Listen Closely to my Symphony
I need to remind myself more often,
no one can hear the symphony in my mind.
Listening to Bjork’s talk on “How We Learn Vs How We Think
We learn” made me realize that, as learners, we are pretty poor judges of what or
even if we have learned something. I
can hop on board with this idea. However, at the end of the talk, I felt
personally attacked. Bjork highlighted the fact that sometimes when I teach I
assume the information I am transmitting through my long PowerPoint supported soliloquies
are in fact not the confluence and transference of beautifully structured
knowledge poured directly into my students’ minds. Bjork thinks that my
symphony is only in my mind. As evidence of this, Bjork performs a little
experiment where he drums the beat to Jingle Bells on a table—to the audience
it sounds like an intentional tapping, rhythmic but devoid of pitch and tone
and meaning; yet, to the drummer the unforgettable Jingle Bells tune frolics
with every tap as electrical activity in the brain resting in a web of past
experiences: opening presents on Christmas, signing choir in high school,
watching Home Alone in December. Bjork then shows the audience the outcomes of
a study pertaining to this phenomenon, highlighting that a majority of the time
people who fill the role of the drummer in the experiment assumed that the
listener (audience) could correctly identify the tune being drummed, when in
fact, very few could correctly identify the music. You can’t hear my symphony.
No one can hear the symphony in my mind,
and I need to remind myself more often.
No one can see the synapses firing, transmitting
messages from axon to dendrite in an idiosyncratic neural map, nurtured and
cared for over years of dutiful learning and forgetting and retrieving and
forgetting and retrieving information about topics that others have never even
had to consider—and I am not unique. Formed in various environmental, social, and
historical contexts and experiences, my schema encompasses nuanced discussions
on countless topics related to English and education and teaching and learning
and playing the violin. But I cannot transmit that violin’s solo to you.
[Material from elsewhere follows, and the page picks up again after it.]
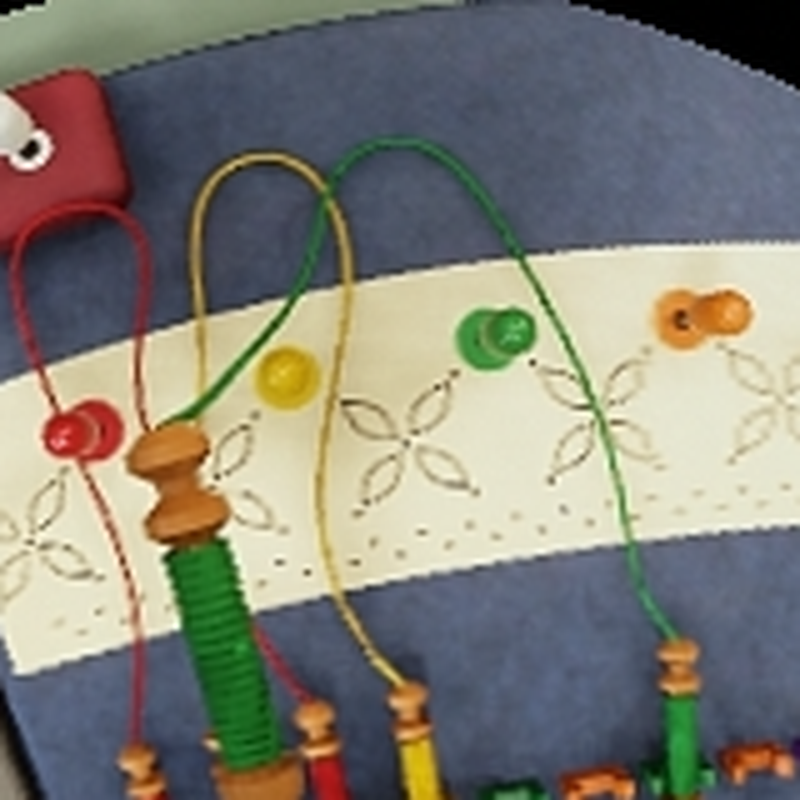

It
plays in my head, dancing along a musical staff that carries with it my understanding
of what pianissimo means, learned in a
secondary education classroom, and it is interrupted by the guitar tabs I
learned while playing in a garage band, and it is surely also integrated somehow
with the infatuation I had with Eminem in my earlier years; how about with my
dislike of knees and dirty porches? I use this symphony of experience to
understand and make sense of the world around me as it relates to music and art
and teaching and learning and pants and porches and playing the violin. And it
is my job to use this network of information as a tool to organize information
I want others to learn, sent to my students through activities and projects
and, occasionally, monological lectures. And it is true that in these solitary
speeches my symphony is subdued by the imperfect medium of language.
Reminding myself more often that no one can hear
the symphony in my mind is something I need to do.
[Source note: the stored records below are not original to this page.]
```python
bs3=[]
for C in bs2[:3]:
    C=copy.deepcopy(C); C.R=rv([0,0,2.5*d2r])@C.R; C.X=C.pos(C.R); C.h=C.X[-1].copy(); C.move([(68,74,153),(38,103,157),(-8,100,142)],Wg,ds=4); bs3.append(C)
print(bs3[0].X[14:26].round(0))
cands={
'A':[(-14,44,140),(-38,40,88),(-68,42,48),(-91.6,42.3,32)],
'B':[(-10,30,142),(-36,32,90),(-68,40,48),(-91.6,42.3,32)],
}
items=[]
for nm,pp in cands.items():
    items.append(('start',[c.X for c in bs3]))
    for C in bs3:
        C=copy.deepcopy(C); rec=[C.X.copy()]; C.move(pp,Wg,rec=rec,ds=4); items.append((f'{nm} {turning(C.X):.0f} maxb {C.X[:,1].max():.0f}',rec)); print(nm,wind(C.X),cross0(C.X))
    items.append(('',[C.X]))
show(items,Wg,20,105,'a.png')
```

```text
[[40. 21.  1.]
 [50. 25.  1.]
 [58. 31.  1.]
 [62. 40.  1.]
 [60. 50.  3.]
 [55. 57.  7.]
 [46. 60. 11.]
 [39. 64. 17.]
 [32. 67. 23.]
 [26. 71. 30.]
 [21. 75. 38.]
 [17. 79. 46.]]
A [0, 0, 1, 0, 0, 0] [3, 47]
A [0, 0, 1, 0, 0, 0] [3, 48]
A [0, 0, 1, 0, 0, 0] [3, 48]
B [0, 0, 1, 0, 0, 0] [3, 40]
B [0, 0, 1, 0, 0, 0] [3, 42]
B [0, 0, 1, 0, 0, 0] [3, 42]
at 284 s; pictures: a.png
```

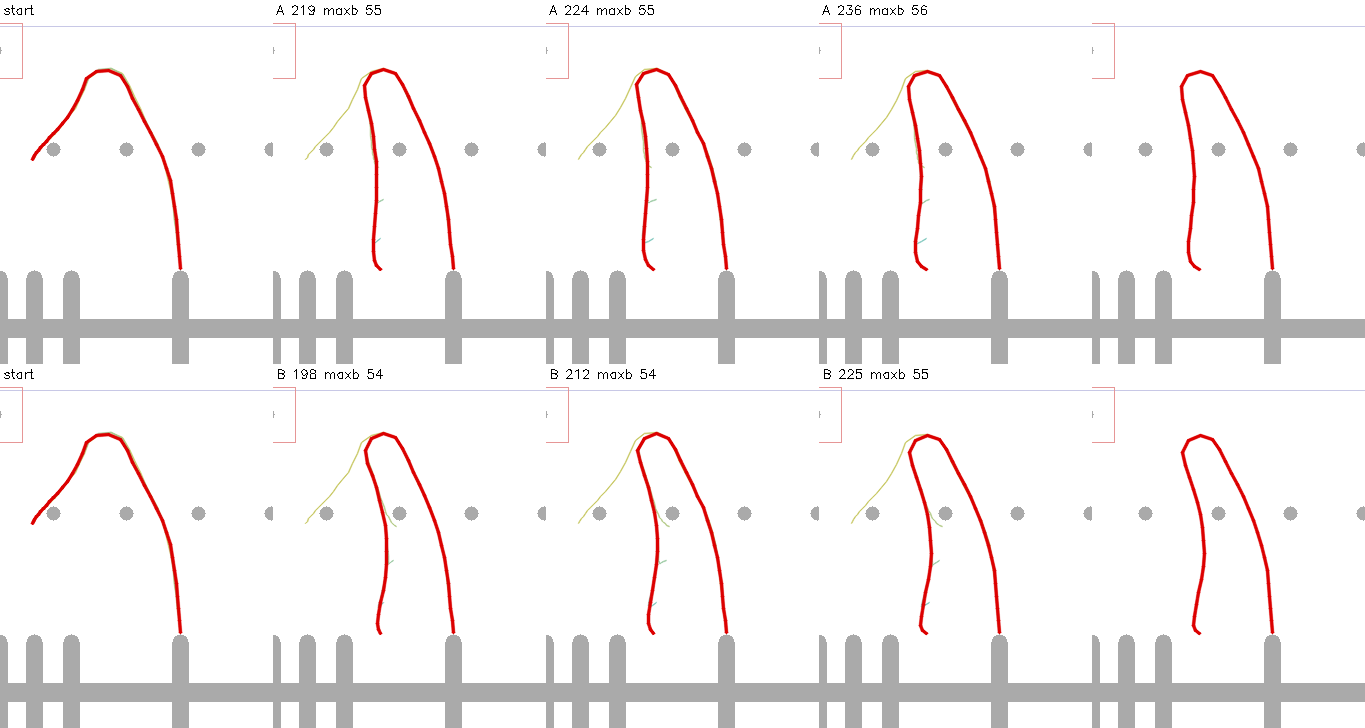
Toward this end, I will s p a c e out and Inetrlevae my practice on this topic. Meaning instead of writing things or reading things over and over, back to back, I will space them out and up mix them wtih ohter thnigs in between, such as conversations and images about music and minds and knees and porches and pants and playing the violin. Even if it feels like this is less productive, it is important to remember we are poor judges of our own learning—what feels better might not actually be better. Instead of standing up in front of the class on a pedestal, composing the symphony of Jingle Bells for an audience listening to taps on a table, I will create a varied environment that presupposes retrieval practice, and I will forget and then retrieve Bjork's aggressive reminder that, in my mind, there’s a symphony no one else can hear.


Enjoyable. Thank you for sharing a bit of your symphony.